В это время жена Черткова Анна Константиновна часто хворала, и в семье Черткова часто возникал и решался в ту или другую сторону вопрос о медицинской помощи. Л. Н-ч высказал тогда в письме к Черткову о медицине такое мнение:

"Есть взгляд на медицину такой, какой мне приписывают, что медицина есть зло и надо от нее избавляться и ни в каком случае не пользоваться: этот взгляд неправильный. Есть другой взгляд такой, что человек помирает и страдает не потому, что так ему свойственно, а только потому, что не поспел доктор или ошибся, не нашел лекарства, или еще медицина не поспела всего выдумать. Этот взгляд, к несчастью, самый распространенный (особенно между врачами) и самый ложный и вредный.
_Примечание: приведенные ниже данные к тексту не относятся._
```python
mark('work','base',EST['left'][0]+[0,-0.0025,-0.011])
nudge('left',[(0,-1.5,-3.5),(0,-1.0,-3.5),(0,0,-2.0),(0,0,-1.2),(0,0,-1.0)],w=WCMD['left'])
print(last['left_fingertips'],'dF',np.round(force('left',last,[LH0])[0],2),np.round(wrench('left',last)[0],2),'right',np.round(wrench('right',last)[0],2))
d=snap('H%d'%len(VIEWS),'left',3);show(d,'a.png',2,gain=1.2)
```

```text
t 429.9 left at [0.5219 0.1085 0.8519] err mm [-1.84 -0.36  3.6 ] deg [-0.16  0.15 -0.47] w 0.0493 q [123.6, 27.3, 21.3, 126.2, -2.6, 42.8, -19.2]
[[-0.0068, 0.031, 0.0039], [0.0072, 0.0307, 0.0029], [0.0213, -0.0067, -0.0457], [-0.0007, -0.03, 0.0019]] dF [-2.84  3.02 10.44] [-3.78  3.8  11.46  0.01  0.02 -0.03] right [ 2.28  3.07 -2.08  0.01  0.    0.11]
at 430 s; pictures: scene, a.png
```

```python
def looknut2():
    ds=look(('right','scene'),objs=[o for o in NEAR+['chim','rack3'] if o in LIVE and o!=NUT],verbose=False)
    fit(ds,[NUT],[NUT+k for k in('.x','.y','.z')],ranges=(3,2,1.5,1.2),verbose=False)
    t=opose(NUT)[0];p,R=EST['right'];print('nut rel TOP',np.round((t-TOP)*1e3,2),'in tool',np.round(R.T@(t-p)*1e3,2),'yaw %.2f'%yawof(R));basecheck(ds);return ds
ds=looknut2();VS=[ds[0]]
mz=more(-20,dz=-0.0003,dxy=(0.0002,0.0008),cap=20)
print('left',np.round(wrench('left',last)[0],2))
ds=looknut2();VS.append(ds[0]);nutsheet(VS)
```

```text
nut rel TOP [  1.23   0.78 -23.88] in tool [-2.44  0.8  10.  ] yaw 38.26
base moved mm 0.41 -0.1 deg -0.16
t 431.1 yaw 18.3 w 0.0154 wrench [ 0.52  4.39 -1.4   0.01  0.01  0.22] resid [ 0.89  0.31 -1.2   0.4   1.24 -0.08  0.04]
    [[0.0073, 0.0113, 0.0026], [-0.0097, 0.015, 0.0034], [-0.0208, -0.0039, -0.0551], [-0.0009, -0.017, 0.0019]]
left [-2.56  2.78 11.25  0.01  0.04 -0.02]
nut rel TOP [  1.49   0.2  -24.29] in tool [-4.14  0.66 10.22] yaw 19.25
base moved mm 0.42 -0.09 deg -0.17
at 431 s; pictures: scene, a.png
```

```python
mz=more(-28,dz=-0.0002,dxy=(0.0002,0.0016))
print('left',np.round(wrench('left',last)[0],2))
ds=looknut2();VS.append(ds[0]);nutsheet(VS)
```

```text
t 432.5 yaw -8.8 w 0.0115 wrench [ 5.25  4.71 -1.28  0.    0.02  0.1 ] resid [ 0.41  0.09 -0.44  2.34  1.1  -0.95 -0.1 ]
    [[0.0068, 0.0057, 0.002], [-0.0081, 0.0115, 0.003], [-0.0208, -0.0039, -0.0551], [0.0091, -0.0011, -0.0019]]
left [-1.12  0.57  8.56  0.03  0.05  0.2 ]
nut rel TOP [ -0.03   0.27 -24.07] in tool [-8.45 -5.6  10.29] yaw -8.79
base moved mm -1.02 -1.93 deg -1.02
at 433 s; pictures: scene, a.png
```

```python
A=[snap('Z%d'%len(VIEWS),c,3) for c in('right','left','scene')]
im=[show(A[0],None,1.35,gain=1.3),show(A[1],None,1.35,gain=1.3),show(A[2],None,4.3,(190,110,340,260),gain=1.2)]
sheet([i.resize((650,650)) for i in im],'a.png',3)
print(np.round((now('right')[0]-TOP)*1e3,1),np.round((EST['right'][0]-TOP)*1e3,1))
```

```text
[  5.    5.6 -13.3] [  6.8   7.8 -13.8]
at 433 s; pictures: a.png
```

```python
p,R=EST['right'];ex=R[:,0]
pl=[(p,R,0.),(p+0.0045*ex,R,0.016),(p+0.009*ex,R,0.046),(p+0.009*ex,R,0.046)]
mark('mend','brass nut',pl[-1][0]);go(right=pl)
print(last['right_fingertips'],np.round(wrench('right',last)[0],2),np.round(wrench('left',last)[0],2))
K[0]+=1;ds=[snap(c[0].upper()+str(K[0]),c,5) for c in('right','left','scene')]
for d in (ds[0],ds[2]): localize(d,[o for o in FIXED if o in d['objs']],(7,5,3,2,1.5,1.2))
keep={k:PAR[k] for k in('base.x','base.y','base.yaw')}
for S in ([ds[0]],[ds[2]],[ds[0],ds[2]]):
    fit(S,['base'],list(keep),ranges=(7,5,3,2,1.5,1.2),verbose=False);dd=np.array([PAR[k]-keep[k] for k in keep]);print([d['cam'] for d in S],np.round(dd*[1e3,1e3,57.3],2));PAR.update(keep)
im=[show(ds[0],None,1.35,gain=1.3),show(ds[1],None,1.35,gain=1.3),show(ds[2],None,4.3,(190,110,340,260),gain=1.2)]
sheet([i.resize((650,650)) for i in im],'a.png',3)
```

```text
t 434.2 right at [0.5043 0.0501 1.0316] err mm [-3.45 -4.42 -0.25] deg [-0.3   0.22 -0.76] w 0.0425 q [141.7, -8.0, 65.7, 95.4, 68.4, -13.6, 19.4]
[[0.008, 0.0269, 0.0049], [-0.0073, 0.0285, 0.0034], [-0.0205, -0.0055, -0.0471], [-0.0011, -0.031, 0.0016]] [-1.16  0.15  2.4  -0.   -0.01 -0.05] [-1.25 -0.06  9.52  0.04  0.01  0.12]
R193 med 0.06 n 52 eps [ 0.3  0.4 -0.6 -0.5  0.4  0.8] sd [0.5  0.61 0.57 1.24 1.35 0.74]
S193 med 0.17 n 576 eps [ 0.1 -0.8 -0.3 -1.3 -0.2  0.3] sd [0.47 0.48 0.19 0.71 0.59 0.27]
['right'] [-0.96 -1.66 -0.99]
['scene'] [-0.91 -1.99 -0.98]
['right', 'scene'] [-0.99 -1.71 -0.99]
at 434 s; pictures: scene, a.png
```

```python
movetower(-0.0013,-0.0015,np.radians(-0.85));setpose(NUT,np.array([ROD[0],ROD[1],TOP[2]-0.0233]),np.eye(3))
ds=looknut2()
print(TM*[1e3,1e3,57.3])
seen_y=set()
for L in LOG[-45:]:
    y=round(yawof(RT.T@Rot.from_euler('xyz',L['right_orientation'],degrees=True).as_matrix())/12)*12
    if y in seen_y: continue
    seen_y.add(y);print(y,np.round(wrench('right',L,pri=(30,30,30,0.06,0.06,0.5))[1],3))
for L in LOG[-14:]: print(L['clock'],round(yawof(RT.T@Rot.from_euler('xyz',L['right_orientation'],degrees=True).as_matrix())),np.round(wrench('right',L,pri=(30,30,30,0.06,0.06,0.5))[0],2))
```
От первой ошибки иногда пострадает тело, а от 2-го всегда страдает дух. Нас, неученых людей, разумное отношение к медицинской помощи всегда будет (да и ученых тоже) такое: искать вперед помощи от угрожающей смерти и страданий я не буду (потому что, если стану это делать, то вся жизнь моя уйдет на это и все-таки ее недостанет); но пользоваться теми средствами ограждения себя от смерти и страданий, которые приспособляются людьми, специально занятыми этим делом, и которые невольно вторгаются в мою жизнь, я буду, но только в пределах того, что подтверждается ясностью для меня своего действия, опытом, распространением и удобством приобретения, т. е. теми средствами, пользование которыми не нарушает моих нравственных потребностей. Тут, разумеется, беспрестанные дилеммы, и решение их в душе каждого:

В письме ко мне этой же осенью Л. Н-ч сообщает сведение о новом, родственном ему по духу учении:

"Я вам говорил о Christian science учении, которое недавно возникло в Америке. Они очень сочувствуют моим взглядам и пишут мне и присылают и книги, и брошюры. В этом учении есть много гораздо более важного, чем мне показалось сначала. Слабая сторона их, усиливаемая их женщинами, в том, что можно лечить болезни духовно, и это глупо, но основная мысль, прекрасно выраженная, которую я дал племяннице перевести, такая: болезни и грехи -- это все равно, что движение и тепло: одно переходит в другое. Болезни большею частью -- последствия греха, и чтобы избавиться от них, надо избавиться от греха -- заблуждения. И живя в заблуждении, надо знать, что живешь в болезни, которая если еще не появилась, то неизбежно появится. Важно еще то, что всякий человек, подвергаясь болезням, несет ответственность за заблуждения других: и предков, и современников; и что каждый, живя в заблуждении, вносит болезни и страдания в других -- в потомков и в современников. И что каждый, живя безболезненно, обязан этим другим -- и предкам, и современным добрым людям, и что каждый, освобождаясь от заблуждений, излечивает не одного себя (одного и нельзя), а и потомков, и современников".

Все эти мысли весьма характерны для Л. Н-ча и показывают широту его взглядов, отсутствие всякого педантизма. Ему важно не формальное решение вопроса, а решение его по существу. Он искал, по слову Евангелия, прежде всего Царства Божия и правды его, зная, что все остальное приложится к нему.

Общее настроение Л. Н-ча в это время было чрезвычайно бодрое и радостное. В октябре 1887 года он писал между прочим Страхову:

"Не сметь быть ничем иным, как счастливым, благодарным и радостным, с успехом повторяю себе. И очень рад, что вы с этим согласны".